Taranto, giustizia per il piccolo Lorenzo Zaratta: 9 dirigenti ex Ilva indagati per omicidio colposo

Si è chiusa l'inchiesta sulla morte del piccolo Lorenzo Zaratta, detto Lollo, morto di tumore al cervello a soli 5 anni. La procura di Taranto ha iscritto 9 dirigenti ex Ilva nel registro degli indagati.

Taranto, giustizia per il piccolo Lorenzo Zaratta: 9 dirigenti ex Ilva indagati per omicidio colposo

La storia del piccolo Lorenzo Zaratta, detto Lollo, è uno dei simboli della questione ambientale di Taranto. Tante volte abbiamo visto il suo papà, Mauro Zaratta, partecipare a numerose manifestazioni contro l’inquinamento nel capoluogo ionico e non si è mai arreso, per cercare di dare giustizia al suo bambino.

Si, perchè Lorenzo si è ammalato a soli 3 mesi dalla nascita ed è morto a 5 anni, il 30 luglio 2014, per un tumore al cervello. Ieri la giustizia, che non potrà ridarci in vita Lollo, ha comunque iniziato a fare qualche passo avanti. La procura di Taranto, infatti, ha chiuso l’inchiesta della morte del piccolo, dicendo che sono state le emissioni velenose dell’ex Ilva di Taranto a causare il decesso di Lorenzo.
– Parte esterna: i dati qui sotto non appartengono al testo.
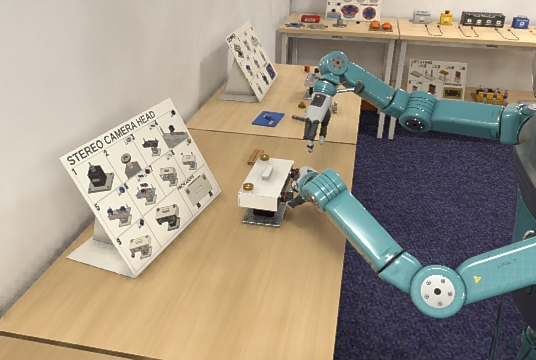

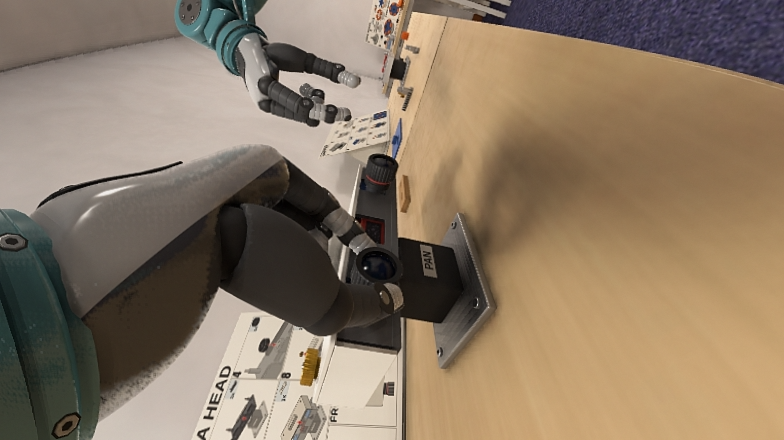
Gli inquirenti hanno chiuso l’inchiesta sulle cause della malattia del bambino, notificando l’avviso di conclusione delle indagini con iscrizione nel registro degli indagati di 9 ex dirigenti ex Ilva, tra cui Luigi Capogrosso, che guidavano la fabbrica negli anni della gestione Riva, con l’accusa di omicidio colposo.

La motivazione dei pubblici ministeri

Secondo i pubblici ministeri Remo Epifani e Mariano Buccoliero, i dirigenti “consentivano la dispersione di polveri e sostanze nocive provenienti dalle lavorazioni delle Aree: Parchi Minerali, Cokerie, Agglomerato, Acciaierie e Gestione Rottami Ferrosi dello stabilimento siderurgico, omettendo l’adozione delle misure di prevenzione contro gli infortuni sul lavoro e malattie professionali”. Parliamo di aree della fabbrica più impattanti ambientalmente.

Questo “avrebbe causato una grave malattia neurologica al piccolo Lorenzo Zaratta che assumeva le sostanze velenose durante il periodo in cui era nello stato fetale, che avrebbe così sviluppato una malattia neoplastica che lo conduceva alla morte”.

Ma come si è giunti a queste conclusioni? Grazie agli studi effettuati dai consulenti dell’avvocato Leonardo La Porta, che assiste la famiglia di Lorenzo. Sono stati loro a sostenere che nel cervello di Lollo c’erano “numerosi corpi estranei tra cui ferro, acciaio, zinco e persino silicio e alluminio”.

Le parole di Antonietta Gatti, fisica e bioingegnera

Antonietta Gatti, fisica e bioingegnere, che ha analizzato una serie di campioni biologici del piccolo Lorenzo, ha parlato di caso emblematico perchè la patologia tumorale del bambino si è resa manifesta nei primi mesi di vita, quando le esposizioni ambientali sono molto limitate se non quasi nulle stante lo stile di vita caratteristico dell’età.

Per la Gatti, la causa di una malattia così grave è da ricercare nell’esposizione della madre durante la gravidanza. Durante i 9 mesi di attesa, la mamma di Lorenzo ha lavorato nel quartiere Tamburi, a pochi metri dalle ciminiere e dalle emissioni nocive dell’Iva. Diversi membri della famiglia dei genitori sono morti per tumore e il nonno materno di Lollo lavorava proprio nello stabilimento siderurgico tarantino.

Il movimento “Giustizia per Taranto”

Secondo il movimento “Giustizia per Taranto”, le mamme possono trasmettere i veleni dello stabilimento siderurgico ai propri figli, che possono ammalarsi e morire per colpa dell’Ilva. Il movimento scrive: “Per la prima volta abbiamo un nome: per la prima volta nella storia della nostra città, i responsabili (all’epoca dei fatti) di alcuni reparti dello stabilimento siderurgico dovranno rispondere della morte di un bambino che sarebbe potuto essere il nostro, di un bambino che avrebbe avuto tutto il diritto di nascere sano, di giocare, di crescere e poi vivere la sua vita. Ma a Taranto questo non è possibile”. “Giustizia per Taranto” prosegue: “A Taranto si può nascere con una grave malattia legata all’inquinamento e poi morire per questo”.